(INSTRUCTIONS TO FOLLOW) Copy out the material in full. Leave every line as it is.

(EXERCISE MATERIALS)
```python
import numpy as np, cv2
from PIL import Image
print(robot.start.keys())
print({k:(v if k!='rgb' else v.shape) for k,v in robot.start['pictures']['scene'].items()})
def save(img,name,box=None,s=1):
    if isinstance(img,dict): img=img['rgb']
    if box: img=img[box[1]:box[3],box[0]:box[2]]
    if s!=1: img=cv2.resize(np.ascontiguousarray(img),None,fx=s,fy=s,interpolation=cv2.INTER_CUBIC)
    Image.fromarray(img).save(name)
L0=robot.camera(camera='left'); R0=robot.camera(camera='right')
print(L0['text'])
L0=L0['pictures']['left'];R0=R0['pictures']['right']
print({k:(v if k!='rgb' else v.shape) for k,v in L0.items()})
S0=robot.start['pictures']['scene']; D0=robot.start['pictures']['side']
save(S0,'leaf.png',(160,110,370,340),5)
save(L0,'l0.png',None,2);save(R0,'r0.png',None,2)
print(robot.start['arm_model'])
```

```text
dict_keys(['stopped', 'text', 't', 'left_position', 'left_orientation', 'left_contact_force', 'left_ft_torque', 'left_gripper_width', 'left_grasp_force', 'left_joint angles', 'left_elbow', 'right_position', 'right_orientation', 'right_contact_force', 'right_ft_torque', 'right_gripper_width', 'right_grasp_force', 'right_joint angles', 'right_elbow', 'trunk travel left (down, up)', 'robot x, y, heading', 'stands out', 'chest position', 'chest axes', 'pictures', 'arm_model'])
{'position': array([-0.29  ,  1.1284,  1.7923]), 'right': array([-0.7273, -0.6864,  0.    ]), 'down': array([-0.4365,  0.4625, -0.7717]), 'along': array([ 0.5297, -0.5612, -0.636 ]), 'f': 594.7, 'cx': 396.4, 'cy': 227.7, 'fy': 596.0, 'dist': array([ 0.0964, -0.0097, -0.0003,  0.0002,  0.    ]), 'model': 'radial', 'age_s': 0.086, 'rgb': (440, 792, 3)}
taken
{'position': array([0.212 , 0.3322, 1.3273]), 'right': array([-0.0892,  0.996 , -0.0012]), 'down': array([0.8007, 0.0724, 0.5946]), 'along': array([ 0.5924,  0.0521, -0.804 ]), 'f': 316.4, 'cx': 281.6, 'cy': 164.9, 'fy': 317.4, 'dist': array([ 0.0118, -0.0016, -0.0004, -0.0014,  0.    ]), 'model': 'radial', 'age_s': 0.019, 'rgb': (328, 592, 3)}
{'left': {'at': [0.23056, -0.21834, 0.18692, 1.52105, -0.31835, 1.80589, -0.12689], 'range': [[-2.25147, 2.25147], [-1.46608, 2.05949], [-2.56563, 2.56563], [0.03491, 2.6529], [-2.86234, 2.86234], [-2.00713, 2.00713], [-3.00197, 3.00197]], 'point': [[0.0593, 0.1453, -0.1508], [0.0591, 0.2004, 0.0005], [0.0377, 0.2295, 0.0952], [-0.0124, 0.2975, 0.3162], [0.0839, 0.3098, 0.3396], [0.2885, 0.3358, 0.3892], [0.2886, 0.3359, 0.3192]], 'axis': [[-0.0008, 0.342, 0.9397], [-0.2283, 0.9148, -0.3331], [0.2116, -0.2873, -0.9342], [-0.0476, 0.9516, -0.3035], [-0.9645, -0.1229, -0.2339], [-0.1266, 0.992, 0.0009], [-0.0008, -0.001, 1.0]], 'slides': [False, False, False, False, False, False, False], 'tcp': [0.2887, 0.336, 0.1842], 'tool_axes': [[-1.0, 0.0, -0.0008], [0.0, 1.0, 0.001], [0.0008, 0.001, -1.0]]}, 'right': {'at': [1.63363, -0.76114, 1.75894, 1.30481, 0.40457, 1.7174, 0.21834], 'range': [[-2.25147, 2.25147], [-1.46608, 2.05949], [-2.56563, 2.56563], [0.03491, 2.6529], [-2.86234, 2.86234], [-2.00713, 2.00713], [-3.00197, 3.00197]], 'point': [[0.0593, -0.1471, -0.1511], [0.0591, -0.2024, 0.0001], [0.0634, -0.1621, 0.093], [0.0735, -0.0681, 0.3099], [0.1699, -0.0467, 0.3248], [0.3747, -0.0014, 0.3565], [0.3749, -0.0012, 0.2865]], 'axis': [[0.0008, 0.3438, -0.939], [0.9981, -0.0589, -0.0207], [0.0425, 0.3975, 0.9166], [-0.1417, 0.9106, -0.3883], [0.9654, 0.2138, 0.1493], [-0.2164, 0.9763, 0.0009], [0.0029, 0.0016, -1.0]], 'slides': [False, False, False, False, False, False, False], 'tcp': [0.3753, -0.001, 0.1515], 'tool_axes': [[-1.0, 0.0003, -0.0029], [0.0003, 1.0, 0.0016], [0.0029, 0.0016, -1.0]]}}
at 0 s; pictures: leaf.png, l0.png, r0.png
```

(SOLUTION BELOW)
```python
import numpy as np, cv2
from PIL import Image
print(robot.start.keys())
print({k:(v if k!='rgb' else v.shape) for k,v in robot.start['pictures']['scene'].items()})
def save(img,name,box=None,s=1):
    if isinstance(img,dict): img=img['rgb']
    if box: img=img[box[1]:box[3],box[0]:box[2]]
    if s!=1: img=cv2.resize(np.ascontiguousarray(img),None,fx=s,fy=s,interpolation=cv2.INTER_CUBIC)
    Image.fromarray(img).save(name)
L0=robot.camera(camera='left'); R0=robot.camera(camera='right')
print(L0['text'])
L0=L0['pictures']['left'];R0=R0['pictures']['right']
print({k:(v if k!='rgb' else v.shape) for k,v in L0.items()})
S0=robot.start['pictures']['scene']; D0=robot.start['pictures']['side']
save(S0,'leaf.png',(160,110,370,340),5)
save(L0,'l0.png',None,2);save(R0,'r0.png',None,2)
print(robot.start['arm_model'])
```

```text
dict_keys(['stopped', 'text', 't', 'left_position', 'left_orientation', 'left_contact_force', 'left_ft_torque', 'left_gripper_width', 'left_grasp_force', 'left_joint angles', 'left_elbow', 'right_position', 'right_orientation', 'right_contact_force', 'right_ft_torque', 'right_gripper_width', 'right_grasp_force', 'right_joint angles', 'right_elbow', 'trunk travel left (down, up)', 'robot x, y, heading', 'stands out', 'chest position', 'chest axes', 'pictures', 'arm_model'])
{'position': array([-0.29  ,  1.1284,  1.7923]), 'right': array([-0.7273, -0.6864,  0.    ]), 'down': array([-0.4365,  0.4625, -0.7717]), 'along': array([ 0.5297, -0.5612, -0.636 ]), 'f': 594.7, 'cx': 396.4, 'cy': 227.7, 'fy': 596.0, 'dist': array([ 0.0964, -0.0097, -0.0003,  0.0002,  0.    ]), 'model': 'radial', 'age_s': 0.086, 'rgb': (440, 792, 3)}
taken
{'position': array([0.212 , 0.3322, 1.3273]), 'right': array([-0.0892,  0.996 , -0.0012]), 'down': array([0.8007, 0.0724, 0.5946]), 'along': array([ 0.5924,  0.0521, -0.804 ]), 'f': 316.4, 'cx': 281.6, 'cy': 164.9, 'fy': 317.4, 'dist': array([ 0.0118, -0.0016, -0.0004, -0.0014,  0.    ]), 'model': 'radial', 'age_s': 0.019, 'rgb': (328, 592, 3)}
{'left': {'at': [0.23056, -0.21834, 0.18692, 1.52105, -0.31835, 1.80589, -0.12689], 'range': [[-2.25147, 2.25147], [-1.46608, 2.05949], [-2.56563, 2.56563], [0.03491, 2.6529], [-2.86234, 2.86234], [-2.00713, 2.00713], [-3.00197, 3.00197]], 'point': [[0.0593, 0.1453, -0.1508], [0.0591, 0.2004, 0.0005], [0.0377, 0.2295, 0.0952], [-0.0124, 0.2975, 0.3162], [0.0839, 0.3098, 0.3396], [0.2885, 0.3358, 0.3892], [0.2886, 0.3359, 0.3192]], 'axis': [[-0.0008, 0.342, 0.9397], [-0.2283, 0.9148, -0.3331], [0.2116, -0.2873, -0.9342], [-0.0476, 0.9516, -0.3035], [-0.9645, -0.1229, -0.2339], [-0.1266, 0.992, 0.0009], [-0.0008, -0.001, 1.0]], 'slides': [False, False, False, False, False, False, False], 'tcp': [0.2887, 0.336, 0.1842], 'tool_axes': [[-1.0, 0.0, -0.0008], [0.0, 1.0, 0.001], [0.0008, 0.001, -1.0]]}, 'right': {'at': [1.63363, -0.76114, 1.75894, 1.30481, 0.40457, 1.7174, 0.21834], 'range': [[-2.25147, 2.25147], [-1.46608, 2.05949], [-2.56563, 2.56563], [0.03491, 2.6529], [-2.86234, 2.86234], [-2.00713, 2.00713], [-3.00197, 3.00197]], 'point': [[0.0593, -0.1471, -0.1511], [0.0591, -0.2024, 0.0001], [0.0634, -0.1621, 0.093], [0.0735, -0.0681, 0.3099], [0.1699, -0.0467, 0.3248], [0.3747, -0.0014, 0.3565], [0.3749, -0.0012, 0.2865]], 'axis': [[0.0008, 0.3438, -0.939], [0.9981, -0.0589, -0.0207], [0.0425, 0.3975, 0.9166], [-0.1417, 0.9106, -0.3883], [0.9654, 0.2138, 0.1493], [-0.2164, 0.9763, 0.0009], [0.0029, 0.0016, -1.0]], 'slides': [False, False, False, False, False, False, False], 'tcp': [0.3753, -0.001, 0.1515], 'tool_axes': [[-1.0, 0.0003, -0.0029], [0.0003, 1.0, 0.0016], [0.0029, 0.0016, -1.0]]}}
at 0 s; pictures: leaf.png, l0.png, r0.png
```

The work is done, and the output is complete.